Scorsese, 80, who directed the controversial “The Last Temptation of Christ” in 1988, met the pontiff on Saturday. He was in Rome with his wife, Helen Morris, to attend a conference called “The Global Aesthetics of the Catholic Imagination,” Variety reported.
“I have responded to the Pope’s appeal to artists in the only way I know how: by imagining and writing a screenplay for a film about Jesus,” Scorsese said during the conference, according to multiple media outlets in Italy. “And I’m about to start making it.”
Martin Scorsese Meets Pope Francis, Announces Film About Jesus – Report https://t.co/ONPYMjNF3M
— Variety (@Variety) May 29, 2023
Variety reported that Antonio Spadaro, the editor of the Jesuit publication La Civiltà Cattolica, which organized the conference, said that a conversation between Scorsese and the pope included shared film references.
Spadaro said that Scorsese was moved by the pontiff’s appeal to “let us see Jesus.”
Scorsese has been nominated for 14 Academy Awards and won an Oscar as best director for the 2006 film, “The Departed.”
Thank you to Martin #Scorsese for accepting the invitation to join us of La Civiltà Cattolica and Georgetown University - along with his wife and daughter - in the meeting of 40 poets and writers from different Countries with #PopeFrancesco, who said among other things, "This is… pic.twitter.com/yG6bEyo2Wq
— Antonio Spadaro (@antoniospadaro) May 27, 2023
“The Last Temptation of Christ” angered conservative Catholics for its depiction of Jesus as a man torn between God and earthly pleasures, The Guardian reported.
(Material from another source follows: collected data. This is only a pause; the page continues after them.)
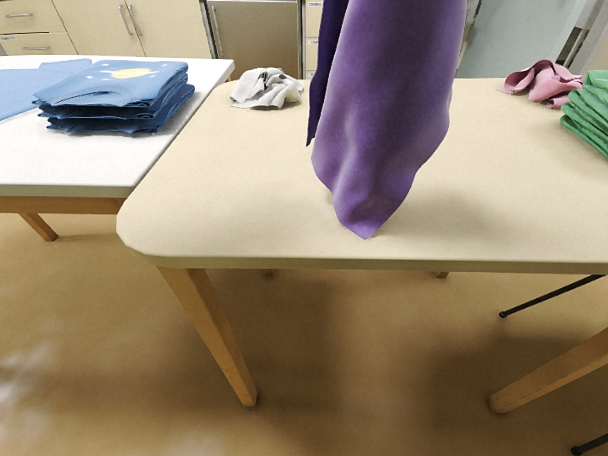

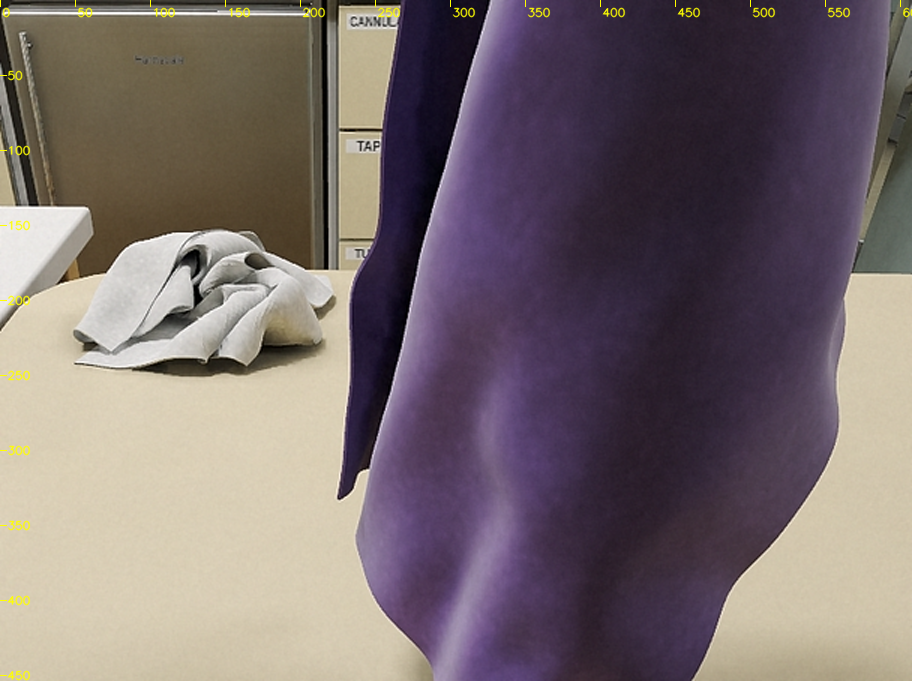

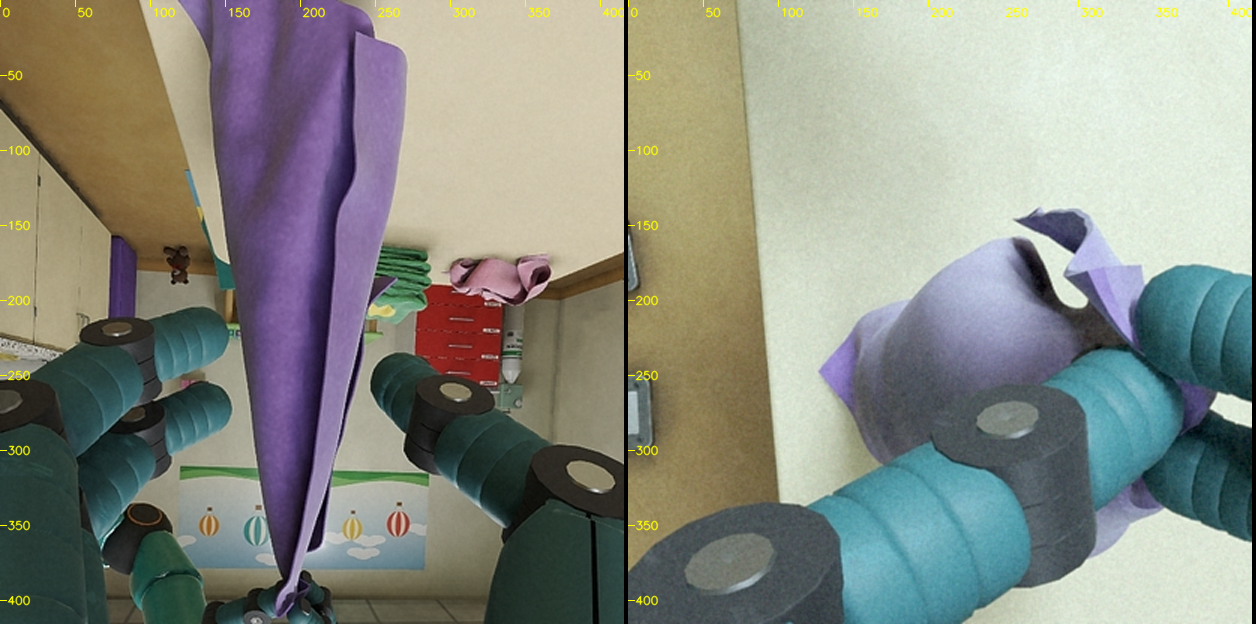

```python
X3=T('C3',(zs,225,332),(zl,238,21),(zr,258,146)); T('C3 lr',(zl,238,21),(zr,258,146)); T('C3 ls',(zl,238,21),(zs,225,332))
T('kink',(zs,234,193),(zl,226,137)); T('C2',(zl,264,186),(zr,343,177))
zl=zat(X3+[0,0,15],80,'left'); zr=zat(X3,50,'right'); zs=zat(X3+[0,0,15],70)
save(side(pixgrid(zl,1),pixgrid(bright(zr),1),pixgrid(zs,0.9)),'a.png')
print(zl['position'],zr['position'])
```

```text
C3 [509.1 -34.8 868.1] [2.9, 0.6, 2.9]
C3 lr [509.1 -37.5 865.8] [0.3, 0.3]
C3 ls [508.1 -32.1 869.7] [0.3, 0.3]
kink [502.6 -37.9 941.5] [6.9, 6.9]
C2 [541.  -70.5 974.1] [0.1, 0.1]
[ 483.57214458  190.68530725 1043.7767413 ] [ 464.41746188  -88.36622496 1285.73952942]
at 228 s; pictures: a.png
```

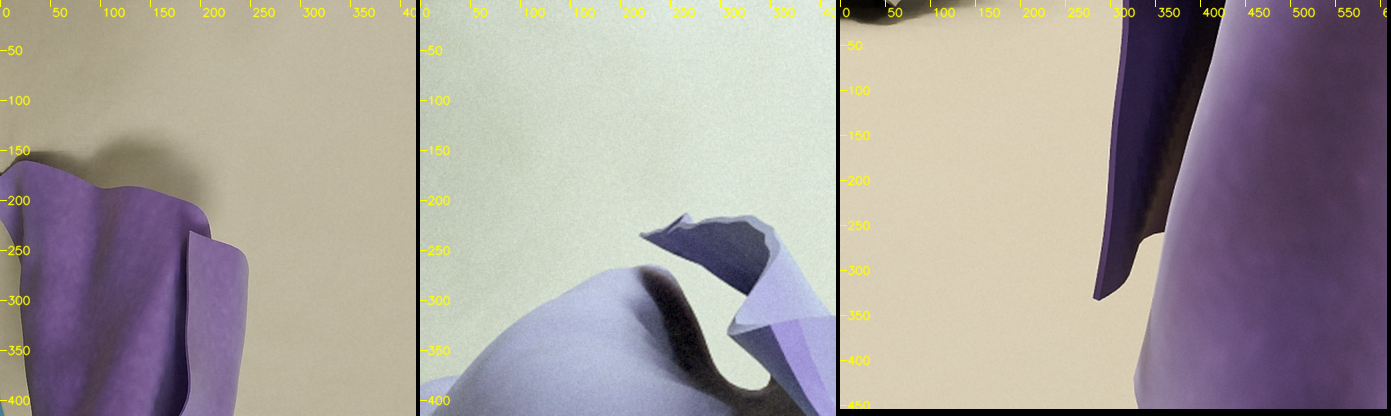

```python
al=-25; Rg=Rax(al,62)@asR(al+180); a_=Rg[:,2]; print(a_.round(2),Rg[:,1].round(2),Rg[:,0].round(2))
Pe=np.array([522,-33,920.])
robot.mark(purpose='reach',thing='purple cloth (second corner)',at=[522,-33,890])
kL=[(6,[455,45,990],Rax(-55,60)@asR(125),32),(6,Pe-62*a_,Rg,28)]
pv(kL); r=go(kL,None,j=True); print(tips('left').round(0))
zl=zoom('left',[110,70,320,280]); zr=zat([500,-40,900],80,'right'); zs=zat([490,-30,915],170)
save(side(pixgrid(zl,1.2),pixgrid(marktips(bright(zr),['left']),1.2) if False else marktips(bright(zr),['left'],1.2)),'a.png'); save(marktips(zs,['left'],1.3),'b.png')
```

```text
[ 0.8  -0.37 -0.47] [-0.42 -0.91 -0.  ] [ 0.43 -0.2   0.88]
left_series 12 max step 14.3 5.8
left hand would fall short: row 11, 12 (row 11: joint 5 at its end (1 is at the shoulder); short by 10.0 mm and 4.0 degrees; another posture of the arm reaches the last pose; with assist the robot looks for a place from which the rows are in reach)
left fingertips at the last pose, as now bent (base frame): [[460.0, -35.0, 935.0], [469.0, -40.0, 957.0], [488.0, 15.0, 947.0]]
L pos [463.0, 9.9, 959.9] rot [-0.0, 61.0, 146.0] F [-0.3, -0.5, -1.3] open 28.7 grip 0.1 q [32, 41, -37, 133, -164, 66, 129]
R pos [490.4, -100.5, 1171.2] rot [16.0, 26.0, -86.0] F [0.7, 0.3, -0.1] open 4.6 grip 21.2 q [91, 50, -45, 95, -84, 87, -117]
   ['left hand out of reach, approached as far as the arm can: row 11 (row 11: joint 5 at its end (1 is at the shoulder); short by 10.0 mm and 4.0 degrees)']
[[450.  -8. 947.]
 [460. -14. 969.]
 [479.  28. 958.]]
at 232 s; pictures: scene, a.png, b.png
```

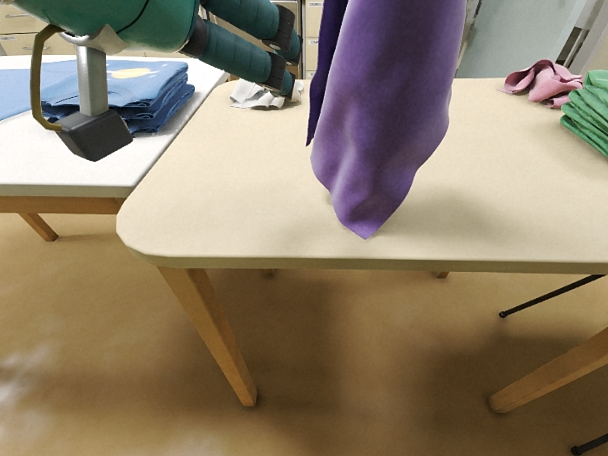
The film had a dream sequence in which Jesus has sex with Mary Magdalene, according to the newspaper.
In addition to “The Last Temptation of Christ,” Scorsese has directed 1997′s “Kundun,” about the life of the Dalai Lama; and “Silence,” a 2016 film about Jesuit Christians in 17th-century Japan, Deadline reported.
Scorsese’s manager, Rick Yorn, did not immediately respond to Variety’s request for comment.